Bebidas Alcoólicas + Remédios | Relato Pessoal

Nota: eu NÃO sou psiquiatra, nem especialista, e só tenho para compartilhar as minhas próprias experiências com o assunto, de mais ninguém. Estava evitando ao máximo falar sobre isso, pelas inúmeras interpretações erradas que podem acontecer, mas várias leitoras do VNEL me pediram esse relato. Então aqui está. Por favor, não me xinguem nos comentários. A intenção é boa.


Sempre gostei de bebidas alcoólicas. Aliás, sempre gostei de anestesias, remédios para indução do sono e etc. Gosto da sensação de estar meio fora de órbita, gosto do relaxamento, e não quero ficar justificando e enumerando o que me faz gostar, porque no fim das contas acho que simplesmente gosto porque gosto. Minha mãe diz que eu tenho tendência ao alcoolismo, mas nunca pensei o suficiente a respeito dessa hipótese. Eu só curto. E quando me descobri depressiva, em 2014, e comecei com os medicamentos ansiolíticos, me vi apaixonada por quase qualquer válvula de escape da realidade direta.

image1

Meu primeiro medicamento foi a Duloxetina, manipulado, receitado por um médico lixo. Tomei por pouco tempo, mas nesse pouco tempo fui a uma festa. Bebi, chorei, vomitei, surtei, briguei com toda a minha família quando cheguei em casa, saí batendo a porta e fui dormir na cama da minha avó, com ela, no apartamento de baixo. Era o começo do meu segundo ano na faculdade, e o primeiro havia sido regado a open-bar e happy hour sem que nada parecido chegasse sequer perto de acontecer. Foi, sim, meu primeiro porre durante a medicação, mas também foi meu primeiro porre deprimida e profundamente triste. Não sei até que ponto um ou outro fato foi responsável pela explosão, não sei se foi uma mistura dos dois.

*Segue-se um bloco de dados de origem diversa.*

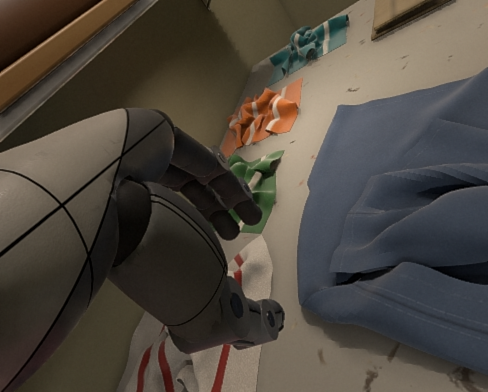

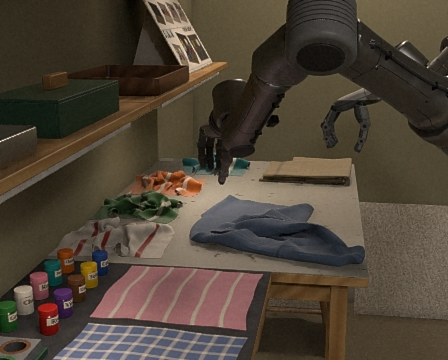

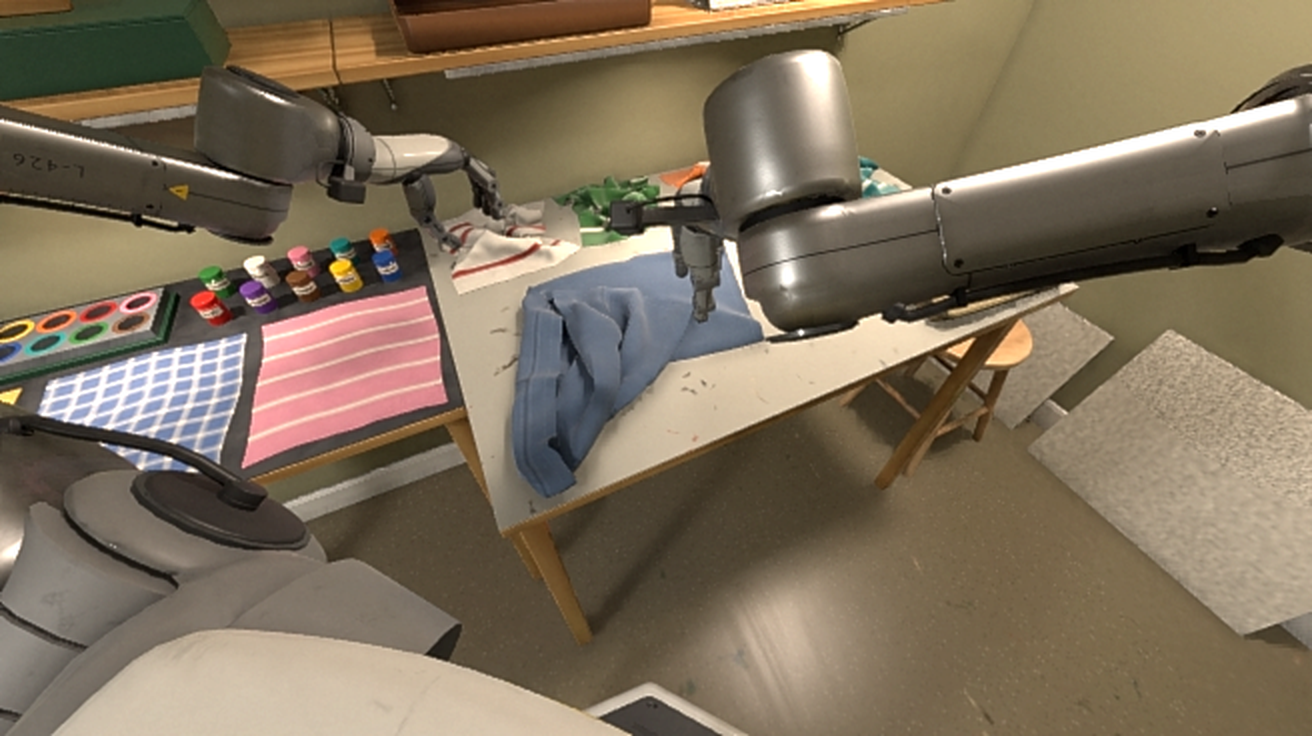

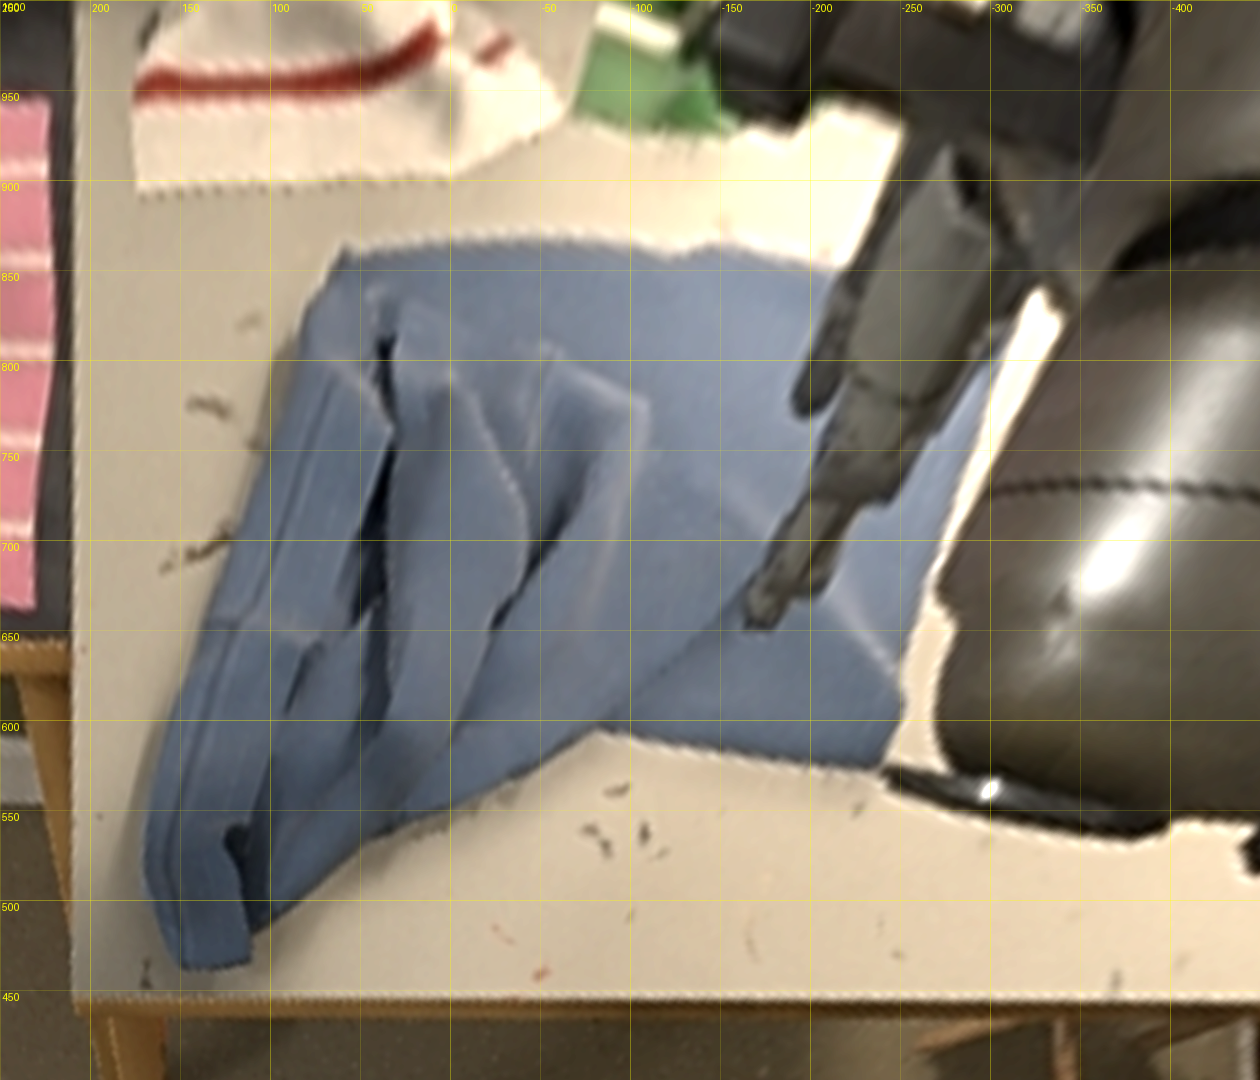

O álcool no organismo, sozinho, já é capaz de externar e aumentar sensações mais íntimas, então creio que eu podia ter me alterado daquela forma, naquele momento de dor, mesmo sem o medicamento. Mas três dos psiquiatras que visitei em dois anos e meio me disseram para não misturar a bebida e o remédio, e não posso ignorar essa possibilidade.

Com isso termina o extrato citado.